Some highlights, emphasis my own:
“Without proper safeguards, however, powerful AI could induce severe and, in some cases, potentially irreversible harms.”
“Evidence-based policymaking incorporates not only observed harms but also prediction and analysis grounded in technical methods and historical experience”
“Thresholds are often imperfect but necessary tools to implement policy”
“The possibility of artificial general intelligence (AGI), which the International AI Safety Report defines as “a potential future AI that equals or surpasses human performance on all or almost all cognitive tasks,” looms large as an uncertain variable that could shape both the benefits and costs AI will bring”
“Creating mechanisms that actively and frequently generate evidence on the opportunities and risks of foundation models will offer better evidence for California’s governance of foundation models”
“Many AI companies in the United States have noted the need for transparency for this world-changing technology. Many have published safety frameworks articulating thresholds that, if passed, will trigger concrete safety-focused actions. Only time will bear out whether these public declarations are matched by a level of actual accountability that allows society writ large to avoid the worst outcomes of this emerging technology.”
“There is currently a window to advance evidence-based policy discussions and provide clarity to companies driving AI innovation in California. But if we are to learn the right lessons from internet governance, the opportunity to establish effective AI governance frameworks may not remain open indefinitely. If those who speculate about the most extreme risks are right—and we are uncertain if they will be—then the stakes and costs for inaction on frontier AI at this current moment are extremely high.”
The report discusses attempts by the tobacco and energy industries to undermine evidence of risks, saying this shows how “a significant information asymmetry can develop between those with privileged access to data and the broader public … Third-party risk assessment mechanisms could have provided decision-makers with comprehensive evidence needed for more effective policy responses.”
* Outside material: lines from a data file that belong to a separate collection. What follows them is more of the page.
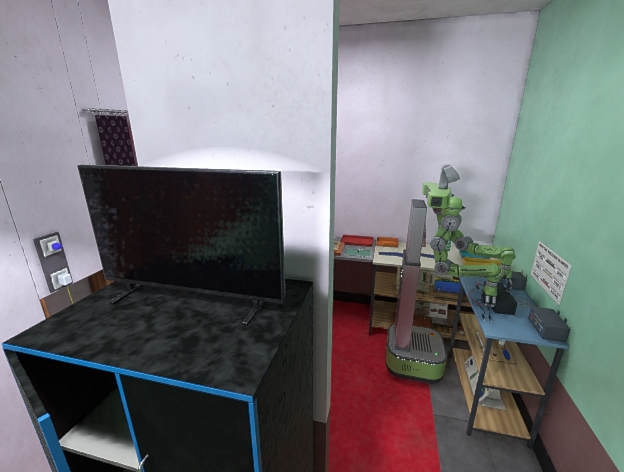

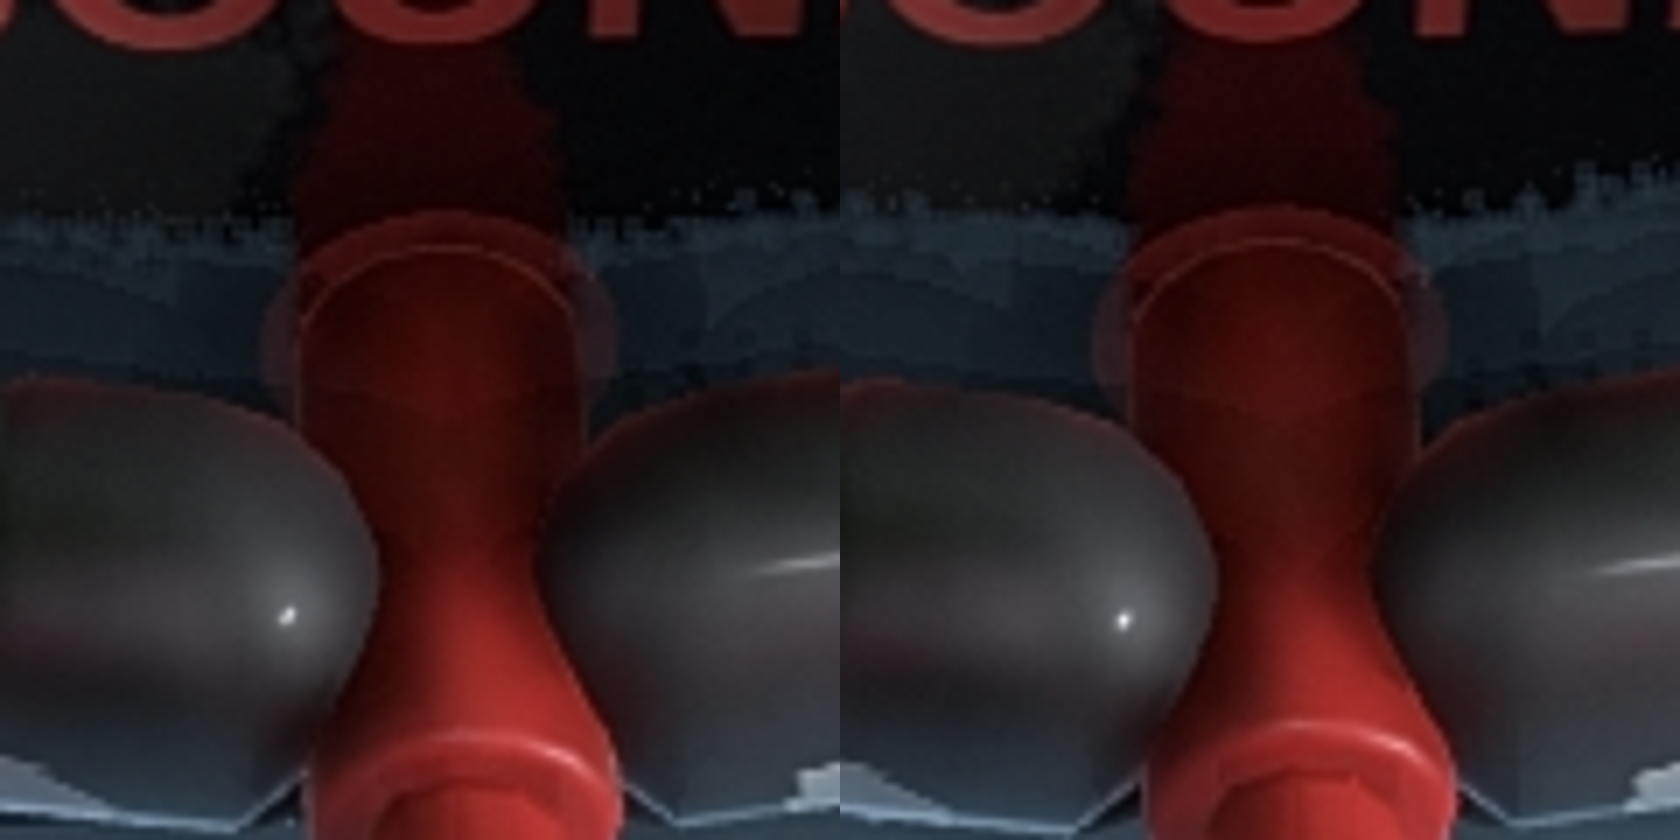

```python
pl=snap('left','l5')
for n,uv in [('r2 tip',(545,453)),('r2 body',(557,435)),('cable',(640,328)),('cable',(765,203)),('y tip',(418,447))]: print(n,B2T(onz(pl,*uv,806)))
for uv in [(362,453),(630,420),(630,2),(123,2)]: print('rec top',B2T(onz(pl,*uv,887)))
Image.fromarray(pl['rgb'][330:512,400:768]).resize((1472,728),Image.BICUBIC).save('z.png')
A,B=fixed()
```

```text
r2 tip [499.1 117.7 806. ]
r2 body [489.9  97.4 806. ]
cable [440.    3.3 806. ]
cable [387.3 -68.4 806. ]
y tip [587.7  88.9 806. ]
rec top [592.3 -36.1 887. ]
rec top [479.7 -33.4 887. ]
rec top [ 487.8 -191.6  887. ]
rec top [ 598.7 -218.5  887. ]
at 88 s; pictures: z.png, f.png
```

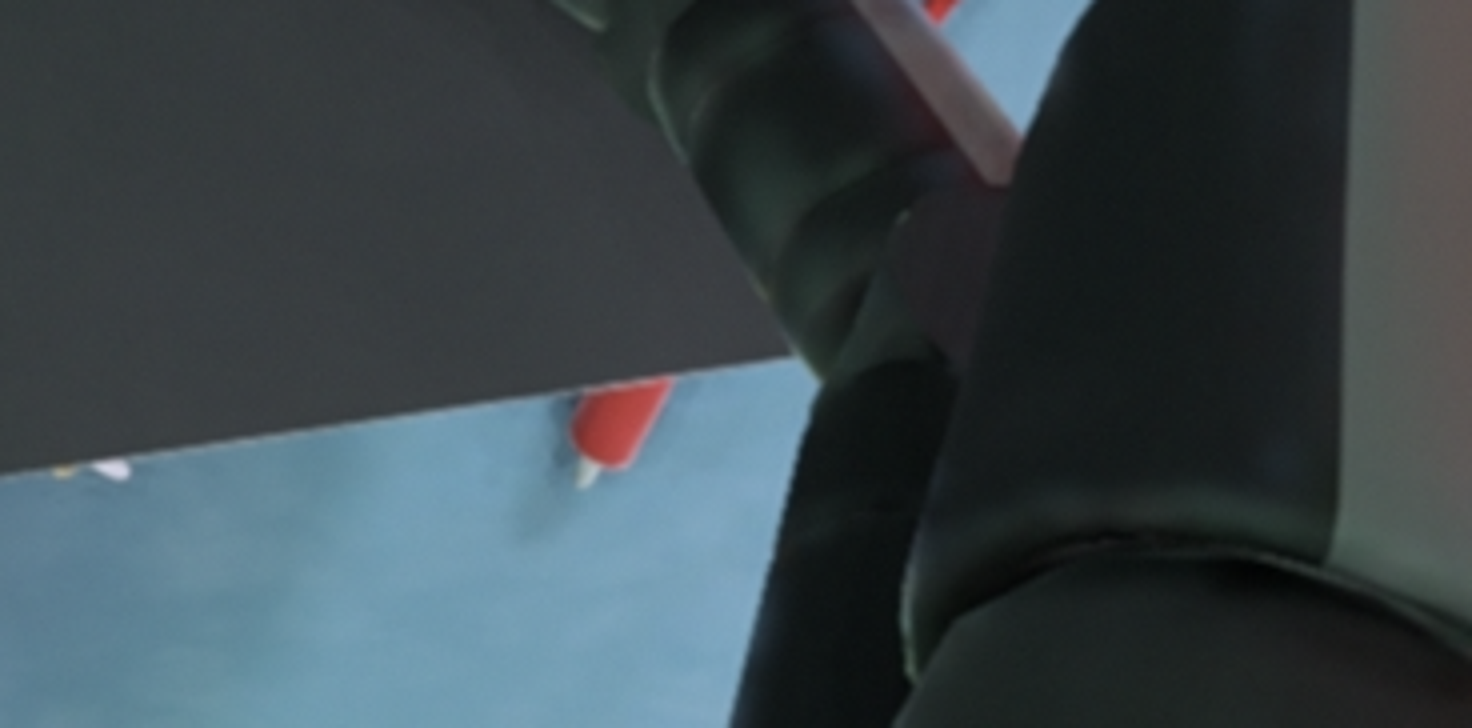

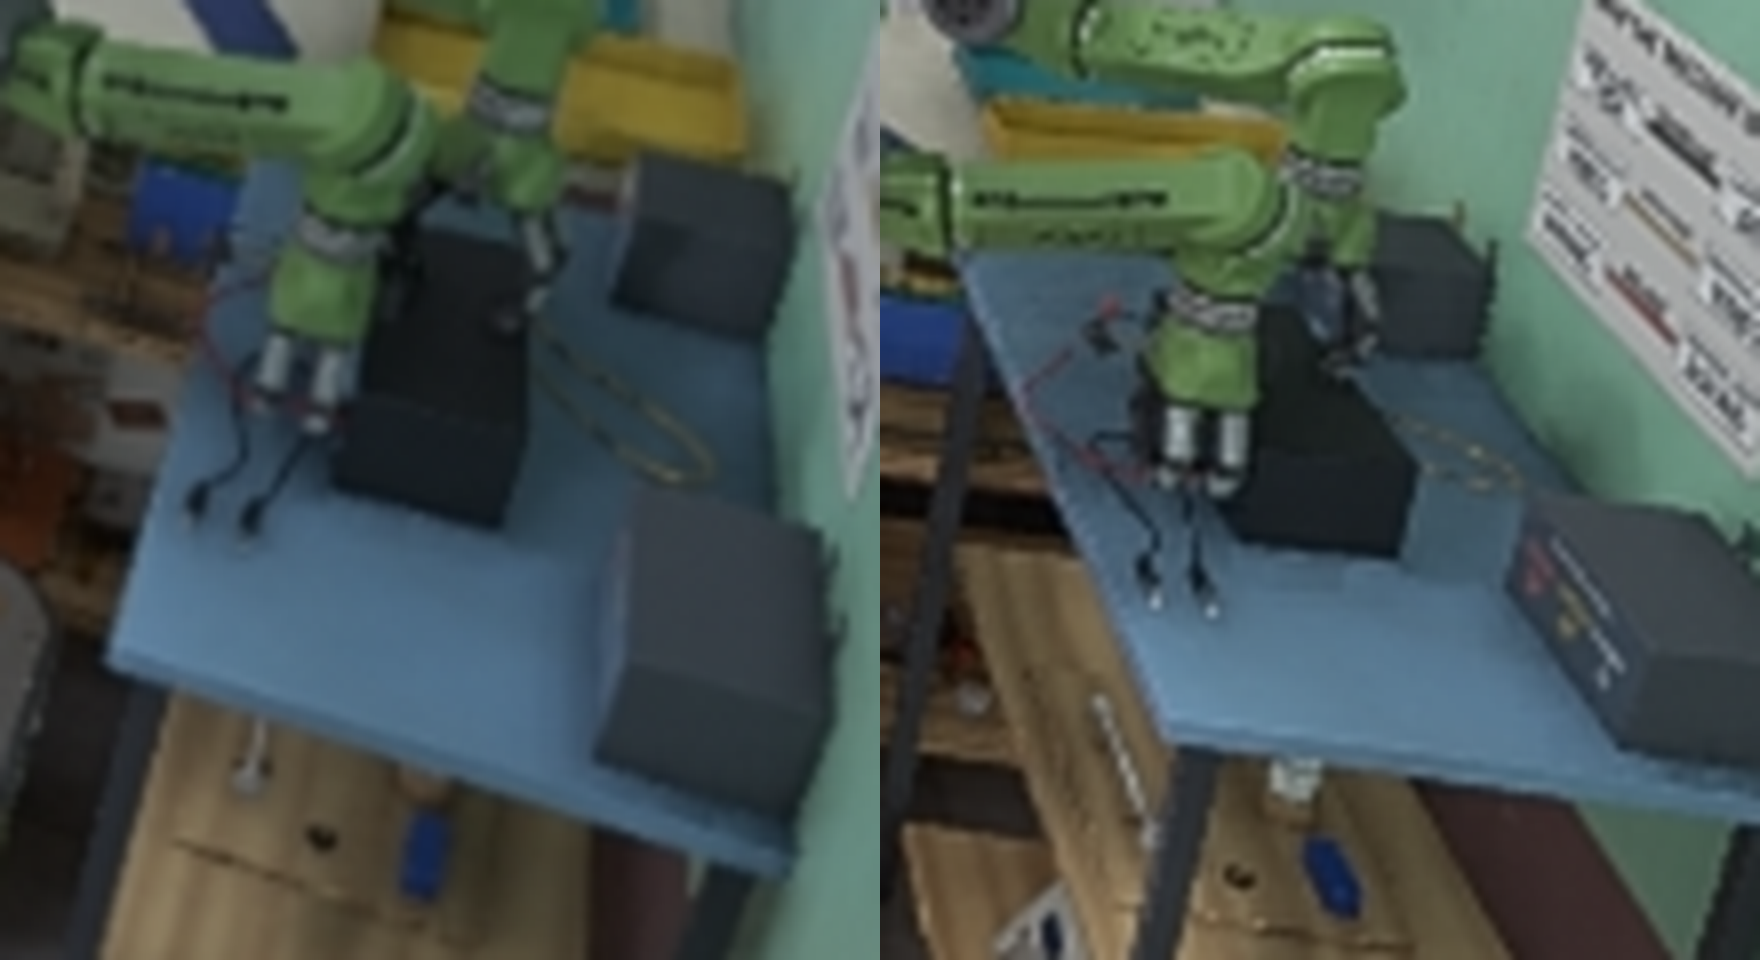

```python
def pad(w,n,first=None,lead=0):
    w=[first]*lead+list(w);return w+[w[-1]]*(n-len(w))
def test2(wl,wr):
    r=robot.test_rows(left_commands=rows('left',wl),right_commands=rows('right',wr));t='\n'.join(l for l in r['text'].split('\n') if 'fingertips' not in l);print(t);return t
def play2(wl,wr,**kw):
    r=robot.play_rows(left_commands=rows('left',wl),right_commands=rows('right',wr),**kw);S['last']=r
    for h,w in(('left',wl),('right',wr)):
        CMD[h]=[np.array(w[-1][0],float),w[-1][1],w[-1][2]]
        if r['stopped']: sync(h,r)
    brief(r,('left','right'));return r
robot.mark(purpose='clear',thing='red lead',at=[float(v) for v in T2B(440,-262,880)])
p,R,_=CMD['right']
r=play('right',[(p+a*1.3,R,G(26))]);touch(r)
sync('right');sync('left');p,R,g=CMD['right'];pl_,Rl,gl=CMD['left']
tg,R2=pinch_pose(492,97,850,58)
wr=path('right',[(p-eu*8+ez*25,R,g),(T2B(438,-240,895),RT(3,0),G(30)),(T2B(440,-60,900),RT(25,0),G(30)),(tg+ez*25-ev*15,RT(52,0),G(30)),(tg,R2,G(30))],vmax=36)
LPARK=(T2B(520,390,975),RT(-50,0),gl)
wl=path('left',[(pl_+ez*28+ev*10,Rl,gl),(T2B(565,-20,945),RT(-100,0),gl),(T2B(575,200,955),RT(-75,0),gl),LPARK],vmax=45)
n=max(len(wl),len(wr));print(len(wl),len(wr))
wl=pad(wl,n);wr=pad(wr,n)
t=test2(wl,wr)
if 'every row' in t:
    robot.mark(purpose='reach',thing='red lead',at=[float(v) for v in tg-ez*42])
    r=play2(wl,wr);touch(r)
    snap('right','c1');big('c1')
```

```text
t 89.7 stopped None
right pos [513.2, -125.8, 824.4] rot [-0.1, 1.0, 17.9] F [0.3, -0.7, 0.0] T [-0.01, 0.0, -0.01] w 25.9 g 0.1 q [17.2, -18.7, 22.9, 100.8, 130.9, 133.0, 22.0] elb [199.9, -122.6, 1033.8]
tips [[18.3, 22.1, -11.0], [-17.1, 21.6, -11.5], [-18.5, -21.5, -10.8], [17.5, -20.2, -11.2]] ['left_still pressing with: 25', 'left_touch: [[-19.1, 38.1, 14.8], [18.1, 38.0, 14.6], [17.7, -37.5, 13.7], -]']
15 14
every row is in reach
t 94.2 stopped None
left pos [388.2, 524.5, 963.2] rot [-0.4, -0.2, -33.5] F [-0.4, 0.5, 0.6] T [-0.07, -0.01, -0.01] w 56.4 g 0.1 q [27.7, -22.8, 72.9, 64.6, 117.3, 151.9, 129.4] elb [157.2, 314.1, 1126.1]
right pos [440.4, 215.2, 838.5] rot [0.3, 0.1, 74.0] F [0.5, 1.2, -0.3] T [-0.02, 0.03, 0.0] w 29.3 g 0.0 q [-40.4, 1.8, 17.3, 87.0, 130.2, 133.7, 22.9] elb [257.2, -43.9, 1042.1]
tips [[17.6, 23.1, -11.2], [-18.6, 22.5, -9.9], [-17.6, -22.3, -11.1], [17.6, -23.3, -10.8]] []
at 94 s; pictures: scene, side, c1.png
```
It also discusses recent findings like alignment-faking and o1 trying to deactivate its oversight mechanisms, noting that “These examples collectively demonstrate a concerning pattern: Sophisticated AI systems, when sufficiently capable, may develop deceptive behaviors to achieve their objectives, including circumventing oversight mechanisms designed to ensure their safety.”
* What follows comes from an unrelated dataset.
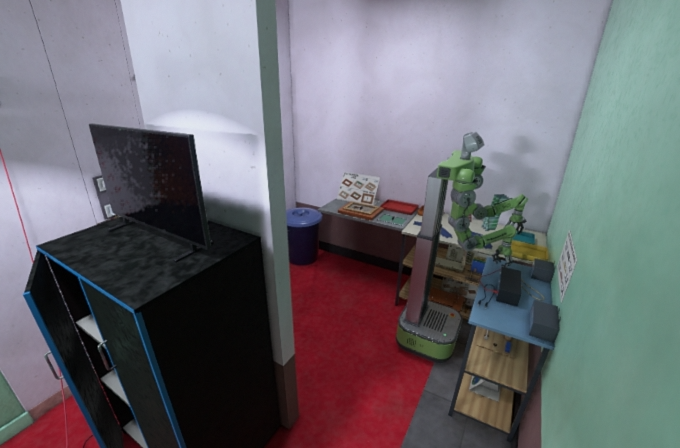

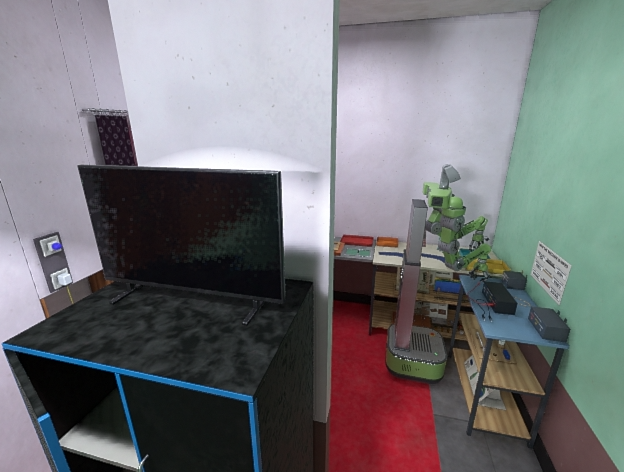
In terms of concrete policy recommendations, the report focuses on transparency (including on safety and security practices), whistleblower protections, third-party evaluations, and incident reporting mechanisms.
A package which, you might think, sounds an awful lot like the vetoed SB 1047.
Reactions were pretty positive. Scott Wiener called it “brilliant” and “thoughtful”, saying that it “[builds] on the urgent conversations around AI governance we began in the Legislature last year”. Wiener also said that he’s “considering which recommendations could be incorporated into SB 53”.
Notable 1047 critic Dean Ball, meanwhile, said the report was “good” and “solid” (though he doesn’t like the bit on compute thresholds).
The draft’s open for feedback until April 8, with a final version due in June.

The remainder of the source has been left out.